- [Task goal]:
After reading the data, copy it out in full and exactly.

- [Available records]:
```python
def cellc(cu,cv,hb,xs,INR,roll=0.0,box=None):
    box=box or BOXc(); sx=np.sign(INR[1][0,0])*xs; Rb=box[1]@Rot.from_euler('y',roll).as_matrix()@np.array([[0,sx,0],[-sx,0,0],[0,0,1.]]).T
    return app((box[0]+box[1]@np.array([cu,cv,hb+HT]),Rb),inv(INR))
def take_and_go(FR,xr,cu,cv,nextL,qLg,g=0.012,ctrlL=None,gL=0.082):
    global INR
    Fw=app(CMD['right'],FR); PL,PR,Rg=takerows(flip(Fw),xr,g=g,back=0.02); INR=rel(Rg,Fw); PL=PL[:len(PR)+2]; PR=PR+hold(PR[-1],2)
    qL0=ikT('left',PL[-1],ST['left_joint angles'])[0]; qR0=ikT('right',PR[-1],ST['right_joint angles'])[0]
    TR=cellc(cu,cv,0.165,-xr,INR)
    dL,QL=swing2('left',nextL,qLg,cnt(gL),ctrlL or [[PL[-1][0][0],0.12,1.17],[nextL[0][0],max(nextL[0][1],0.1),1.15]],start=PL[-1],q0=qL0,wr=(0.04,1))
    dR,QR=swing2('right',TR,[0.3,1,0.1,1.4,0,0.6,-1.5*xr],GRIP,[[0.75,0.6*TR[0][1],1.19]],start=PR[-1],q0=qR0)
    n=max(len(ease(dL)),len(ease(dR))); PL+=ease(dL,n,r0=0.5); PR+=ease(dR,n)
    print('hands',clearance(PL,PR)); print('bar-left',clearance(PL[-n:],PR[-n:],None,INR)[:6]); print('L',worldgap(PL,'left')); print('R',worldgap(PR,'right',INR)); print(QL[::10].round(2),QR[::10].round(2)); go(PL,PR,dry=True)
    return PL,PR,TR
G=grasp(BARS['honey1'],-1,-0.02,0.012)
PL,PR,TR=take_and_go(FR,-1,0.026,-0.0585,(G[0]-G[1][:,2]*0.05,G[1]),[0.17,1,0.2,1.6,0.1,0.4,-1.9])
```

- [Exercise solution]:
```python
def cellc(cu,cv,hb,xs,INR,roll=0.0,box=None):
    box=box or BOXc(); sx=np.sign(INR[1][0,0])*xs; Rb=box[1]@Rot.from_euler('y',roll).as_matrix()@np.array([[0,sx,0],[-sx,0,0],[0,0,1.]]).T
    return app((box[0]+box[1]@np.array([cu,cv,hb+HT]),Rb),inv(INR))
def take_and_go(FR,xr,cu,cv,nextL,qLg,g=0.012,ctrlL=None,gL=0.082):
    global INR
    Fw=app(CMD['right'],FR); PL,PR,Rg=takerows(flip(Fw),xr,g=g,back=0.02); INR=rel(Rg,Fw); PL=PL[:len(PR)+2]; PR=PR+hold(PR[-1],2)
    qL0=ikT('left',PL[-1],ST['left_joint angles'])[0]; qR0=ikT('right',PR[-1],ST['right_joint angles'])[0]
    TR=cellc(cu,cv,0.165,-xr,INR)
    dL,QL=swing2('left',nextL,qLg,cnt(gL),ctrlL or [[PL[-1][0][0],0.12,1.17],[nextL[0][0],max(nextL[0][1],0.1),1.15]],start=PL[-1],q0=qL0,wr=(0.04,1))
    dR,QR=swing2('right',TR,[0.3,1,0.1,1.4,0,0.6,-1.5*xr],GRIP,[[0.75,0.6*TR[0][1],1.19]],start=PR[-1],q0=qR0)
    n=max(len(ease(dL)),len(ease(dR))); PL+=ease(dL,n,r0=0.5); PR+=ease(dR,n)
    print('hands',clearance(PL,PR)); print('bar-left',clearance(PL[-n:],PR[-n:],None,INR)[:6]); print('L',worldgap(PL,'left')); print('R',worldgap(PR,'right',INR)); print(QL[::10].round(2),QR[::10].round(2)); go(PL,PR,dry=True)
    return PL,PR,TR
G=grasp(BARS['honey1'],-1,-0.02,0.012)
PL,PR,TR=take_and_go(FR,-1,0.026,-0.0585,(G[0]-G[1][:,2]*0.05,G[1]),[0.17,1,0.2,1.6,0.1,0.4,-1.9])
```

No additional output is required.